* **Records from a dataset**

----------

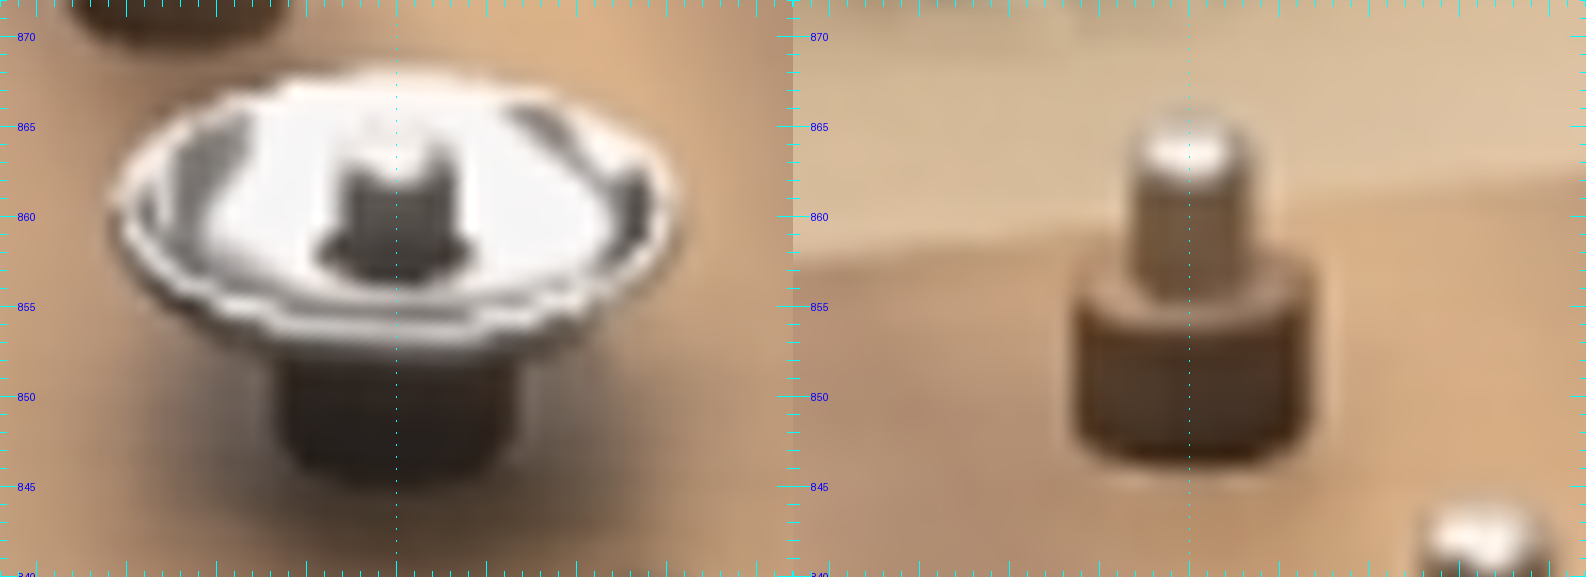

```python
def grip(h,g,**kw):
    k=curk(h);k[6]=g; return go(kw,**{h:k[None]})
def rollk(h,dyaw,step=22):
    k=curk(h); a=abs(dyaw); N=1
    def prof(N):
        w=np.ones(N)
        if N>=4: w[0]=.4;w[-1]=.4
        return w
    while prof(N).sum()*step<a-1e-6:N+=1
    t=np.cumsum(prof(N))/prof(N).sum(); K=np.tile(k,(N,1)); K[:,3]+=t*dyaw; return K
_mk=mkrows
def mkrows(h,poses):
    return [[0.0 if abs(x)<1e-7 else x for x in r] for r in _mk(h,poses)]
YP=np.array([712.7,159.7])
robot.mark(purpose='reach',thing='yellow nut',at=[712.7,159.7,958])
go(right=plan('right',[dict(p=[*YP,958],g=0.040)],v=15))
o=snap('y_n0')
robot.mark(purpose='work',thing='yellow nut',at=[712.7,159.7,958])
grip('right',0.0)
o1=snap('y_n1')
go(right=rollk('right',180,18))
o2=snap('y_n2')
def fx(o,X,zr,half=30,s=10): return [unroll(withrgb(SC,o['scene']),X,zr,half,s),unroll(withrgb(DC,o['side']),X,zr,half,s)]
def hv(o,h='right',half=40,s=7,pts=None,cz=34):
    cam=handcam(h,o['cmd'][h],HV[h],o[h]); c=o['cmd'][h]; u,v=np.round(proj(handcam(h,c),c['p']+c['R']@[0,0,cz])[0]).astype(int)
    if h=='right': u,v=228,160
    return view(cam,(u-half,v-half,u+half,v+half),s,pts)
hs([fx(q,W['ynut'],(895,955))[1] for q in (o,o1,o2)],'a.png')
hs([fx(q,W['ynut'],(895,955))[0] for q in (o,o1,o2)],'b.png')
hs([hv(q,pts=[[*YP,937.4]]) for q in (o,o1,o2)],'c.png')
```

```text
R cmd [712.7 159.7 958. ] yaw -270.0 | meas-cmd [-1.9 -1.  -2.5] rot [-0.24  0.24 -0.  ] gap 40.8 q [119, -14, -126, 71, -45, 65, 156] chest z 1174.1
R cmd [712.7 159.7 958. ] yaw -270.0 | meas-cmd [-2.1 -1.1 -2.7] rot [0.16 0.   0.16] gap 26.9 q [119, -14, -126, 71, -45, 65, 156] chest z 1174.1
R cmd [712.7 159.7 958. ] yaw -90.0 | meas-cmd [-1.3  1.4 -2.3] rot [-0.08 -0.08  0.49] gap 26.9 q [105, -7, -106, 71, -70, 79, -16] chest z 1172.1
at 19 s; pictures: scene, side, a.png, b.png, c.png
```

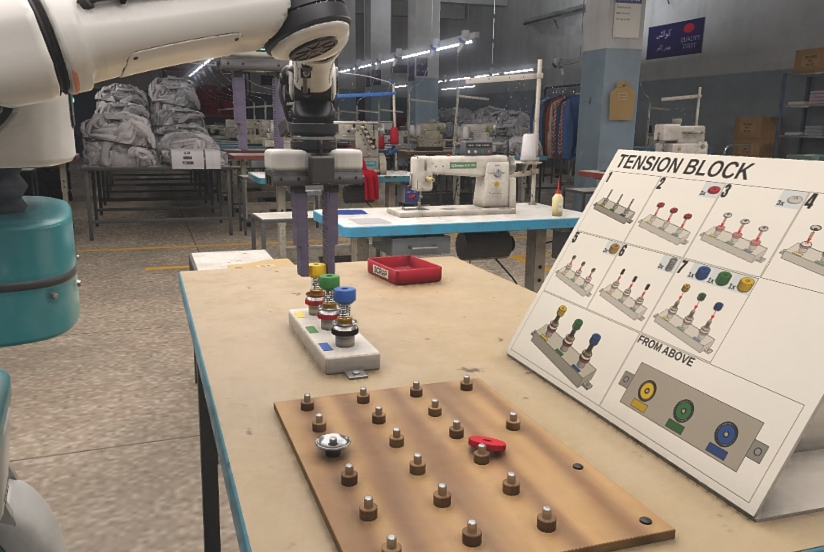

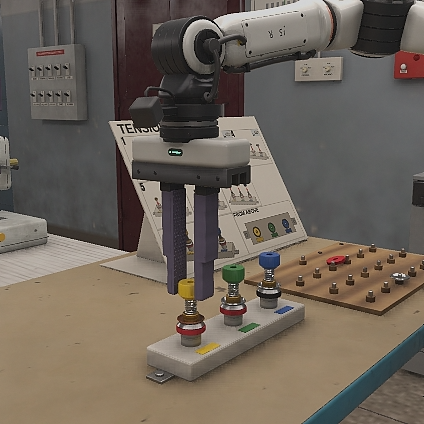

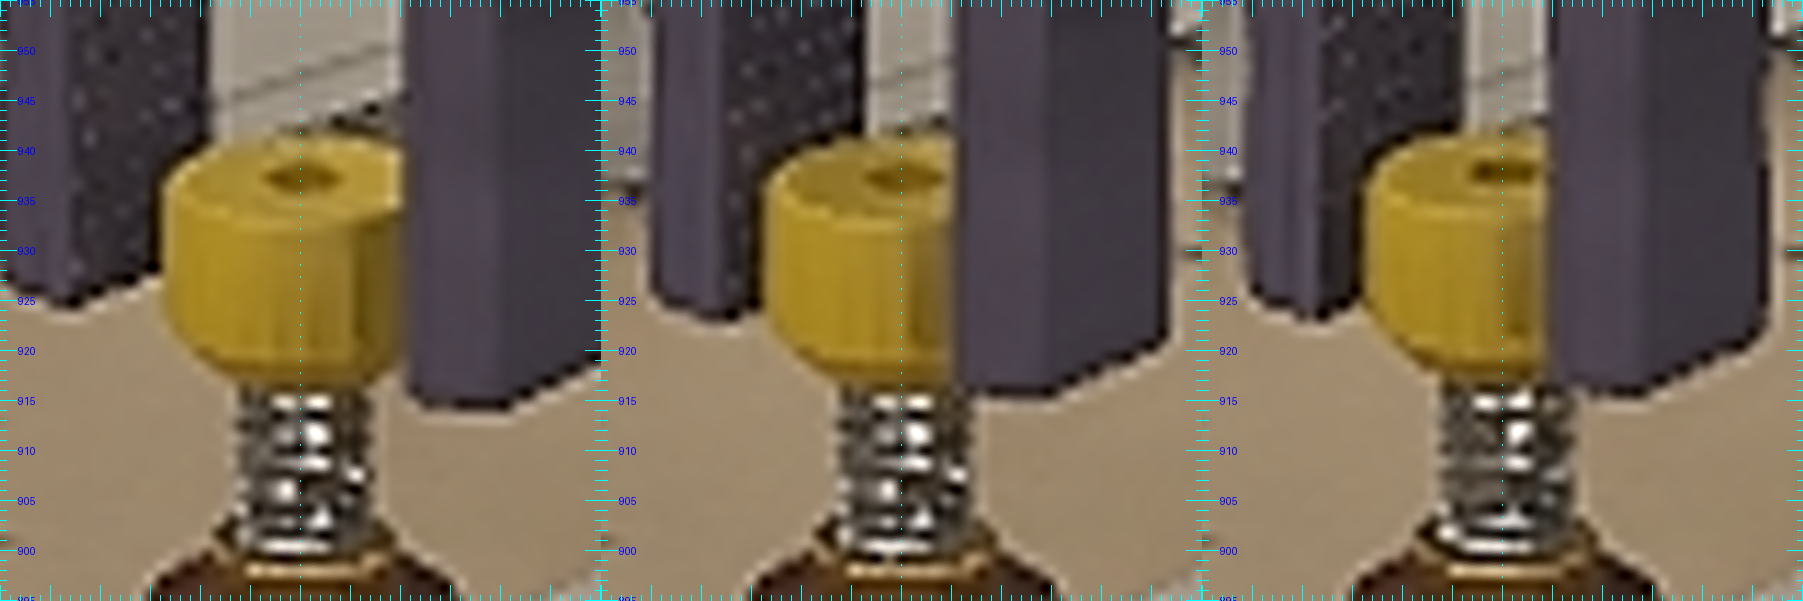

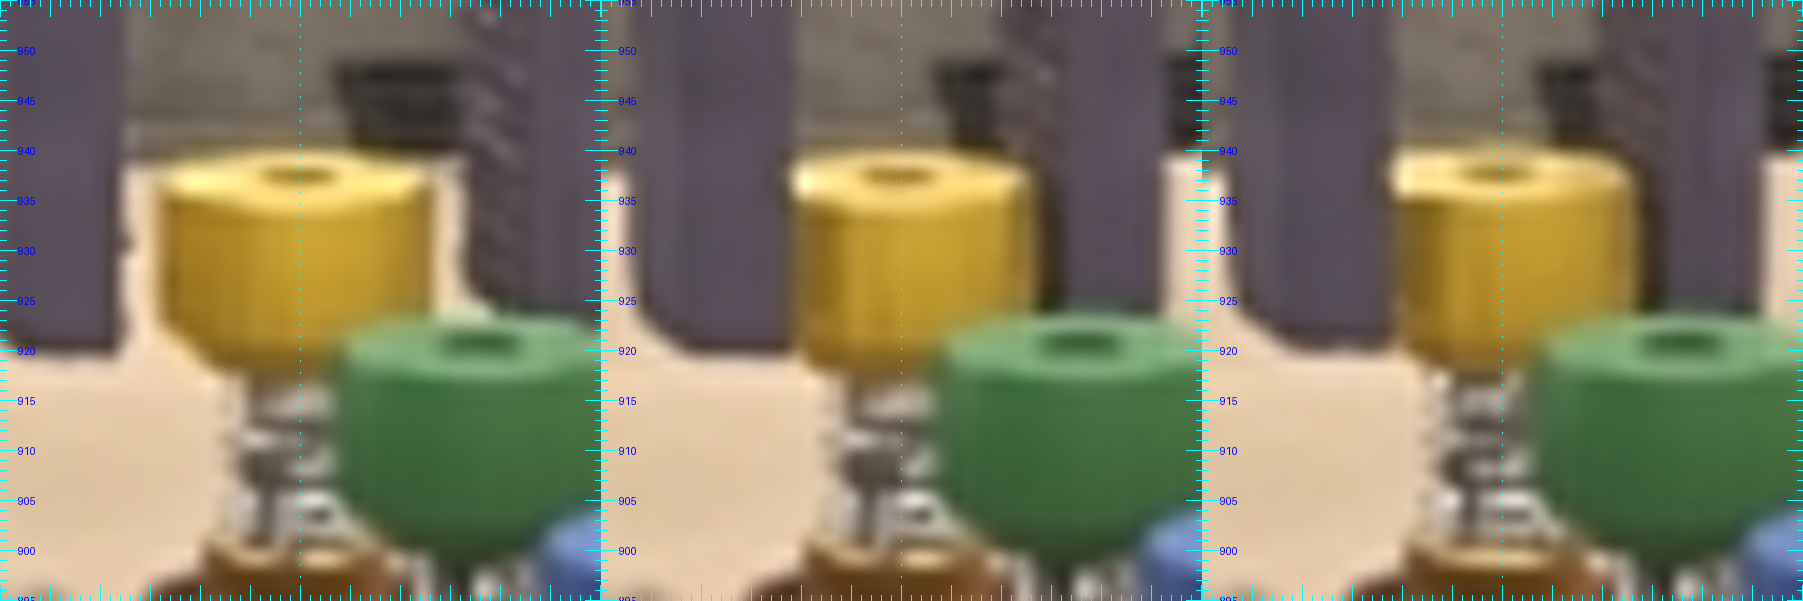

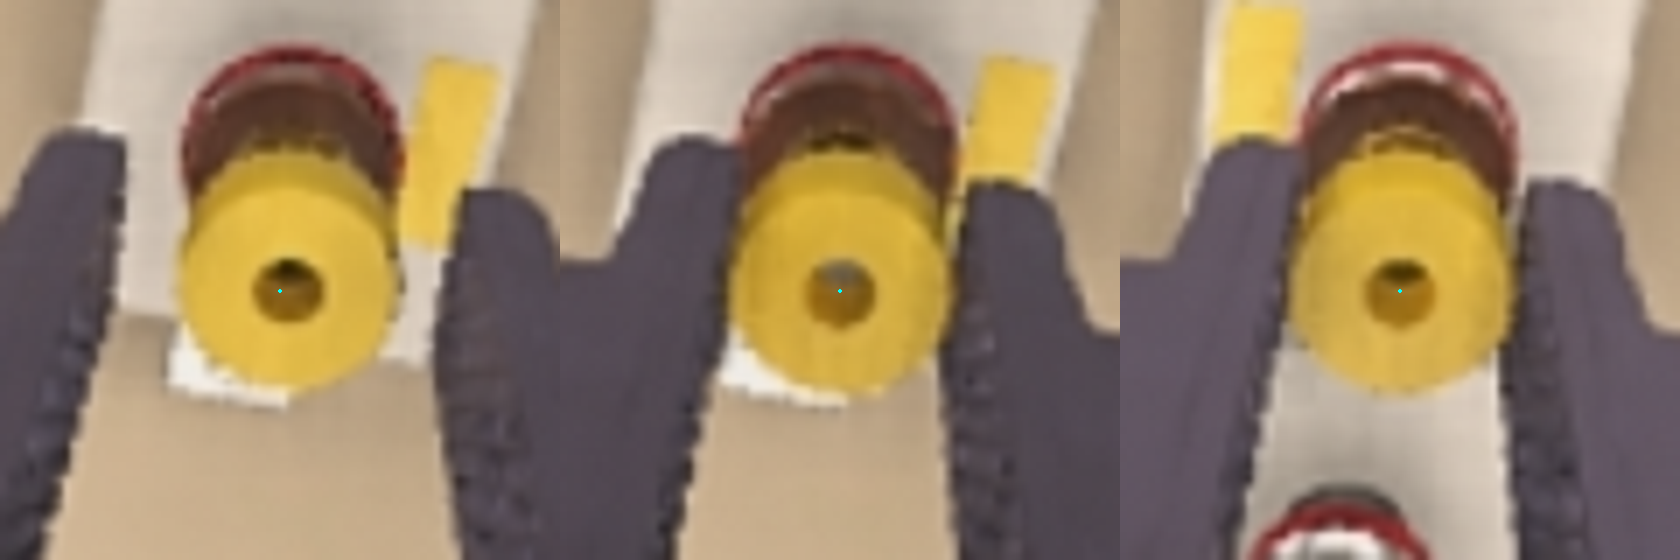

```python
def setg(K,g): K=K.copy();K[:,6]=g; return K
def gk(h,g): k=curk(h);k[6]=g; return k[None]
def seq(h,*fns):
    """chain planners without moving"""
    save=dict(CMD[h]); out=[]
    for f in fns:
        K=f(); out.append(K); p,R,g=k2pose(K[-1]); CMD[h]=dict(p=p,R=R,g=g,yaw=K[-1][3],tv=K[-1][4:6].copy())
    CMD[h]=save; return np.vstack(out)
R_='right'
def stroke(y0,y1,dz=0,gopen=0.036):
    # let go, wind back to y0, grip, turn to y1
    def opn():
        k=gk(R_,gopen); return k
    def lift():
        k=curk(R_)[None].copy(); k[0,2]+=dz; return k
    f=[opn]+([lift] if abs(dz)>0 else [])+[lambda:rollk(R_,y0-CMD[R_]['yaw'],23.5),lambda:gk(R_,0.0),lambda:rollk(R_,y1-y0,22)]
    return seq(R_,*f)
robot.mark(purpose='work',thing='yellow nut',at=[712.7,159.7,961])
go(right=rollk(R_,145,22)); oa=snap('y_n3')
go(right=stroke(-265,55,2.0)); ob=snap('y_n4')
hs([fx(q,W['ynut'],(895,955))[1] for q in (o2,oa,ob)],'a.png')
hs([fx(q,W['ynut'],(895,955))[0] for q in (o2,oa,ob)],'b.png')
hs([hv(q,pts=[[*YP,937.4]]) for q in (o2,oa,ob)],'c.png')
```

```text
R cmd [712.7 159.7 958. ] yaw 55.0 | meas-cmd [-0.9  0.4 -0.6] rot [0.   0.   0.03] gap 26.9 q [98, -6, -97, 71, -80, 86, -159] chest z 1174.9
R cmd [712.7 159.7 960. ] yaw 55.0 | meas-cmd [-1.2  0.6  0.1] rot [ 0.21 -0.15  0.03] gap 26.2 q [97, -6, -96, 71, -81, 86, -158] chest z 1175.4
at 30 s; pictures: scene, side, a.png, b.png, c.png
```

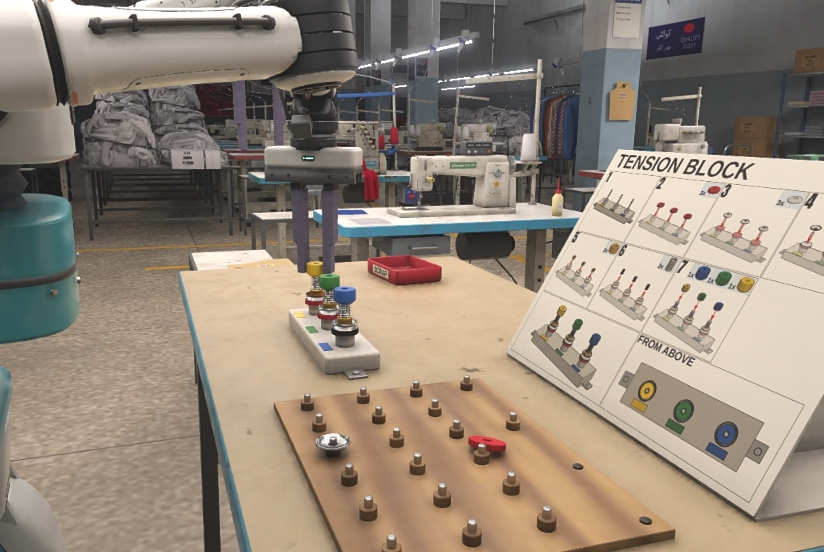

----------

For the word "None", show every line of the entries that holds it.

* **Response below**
    k=curk(h);k[6]=g; return go(kw,**{h:k[None]})
def hv(o,h='right',half=40,s=7,pts=None,cz=34):
def gk(h,g): k=curk(h);k[6]=g; return k[None]
        k=curk(R_)[None].copy(); k[0,2]+=dz; return k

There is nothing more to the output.